Note: With all due respect to George Pérez, Teen Titans‘ stalwart Raven has always been a character that looks half-finished in my book. And P:R Regular Thomas Branch has done much to finish what Pérez started in this great action-oriented design that stays true to the character’s dark roots. I especially like the gauntlets, which hold what Branch says are “Eyes of Trigon” that allows her to do “darker things.” Trigon’s baby girl, all grown up. – Chris A.

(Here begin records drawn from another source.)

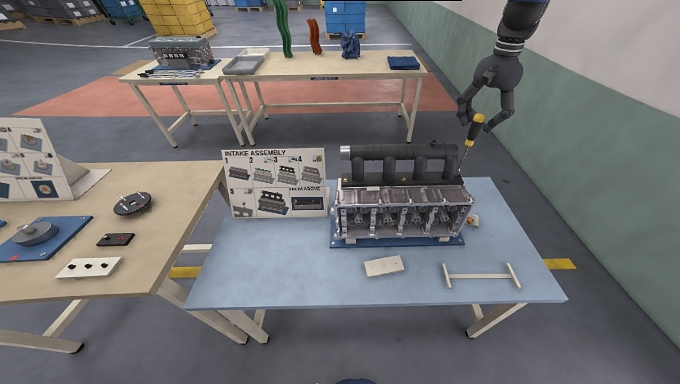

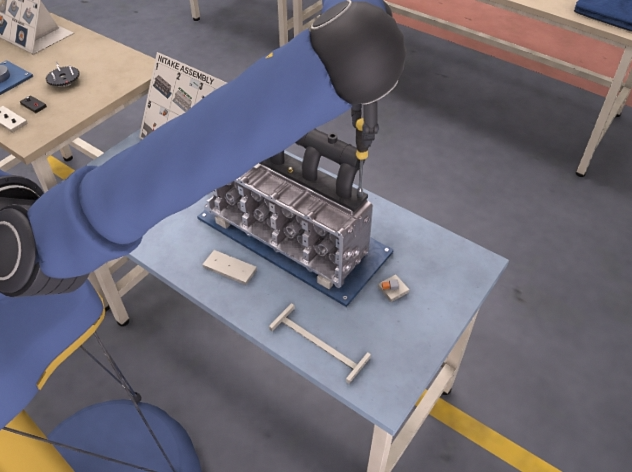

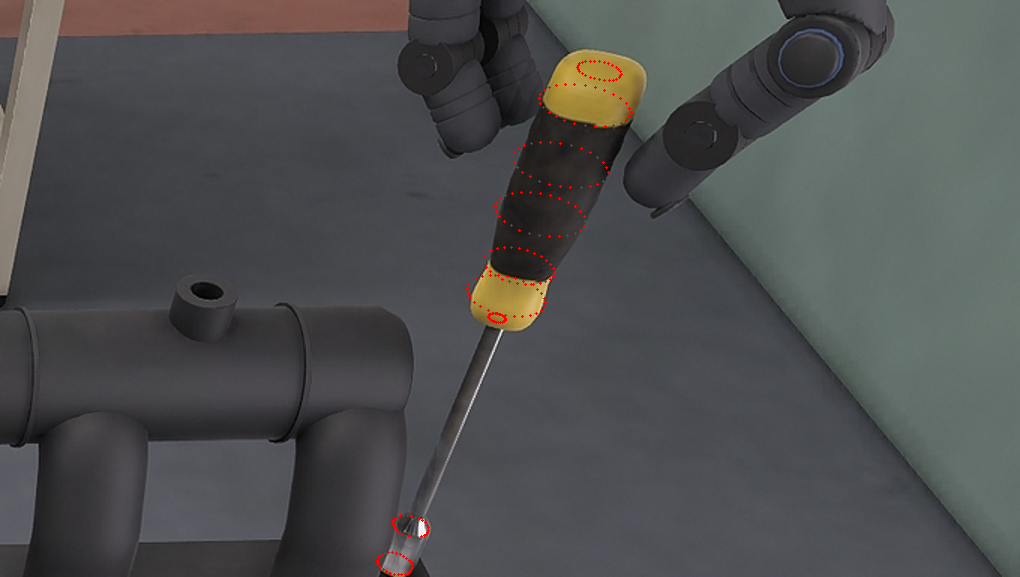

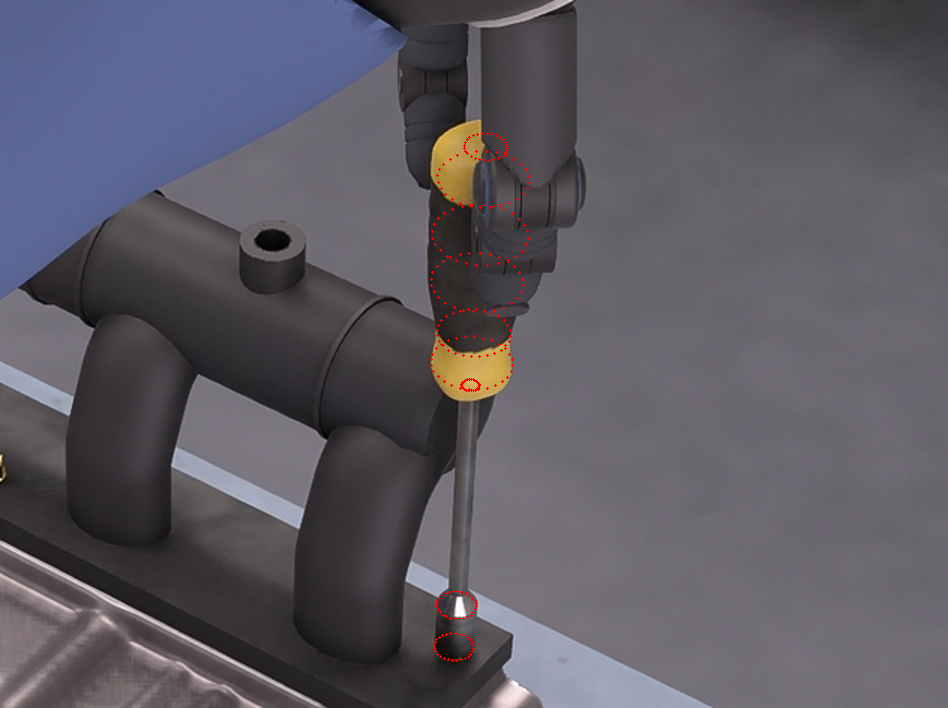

Note: Neil Gaiman’s Sandman owes its origins to the superhero who shares his name, so it’s oddly fitting to see artist Ilias Kyriazis bring these seven back to their roots. In these great designs, Kyriazis has transmuted their more esoteric and fantasy leanings into something straight out of a superhero closet. While I don’t know that a superhero version of the Sandman would be something I’d recommend DC try, I love the idea and the challenge Ilias gave for himself in designing these. – Chris A.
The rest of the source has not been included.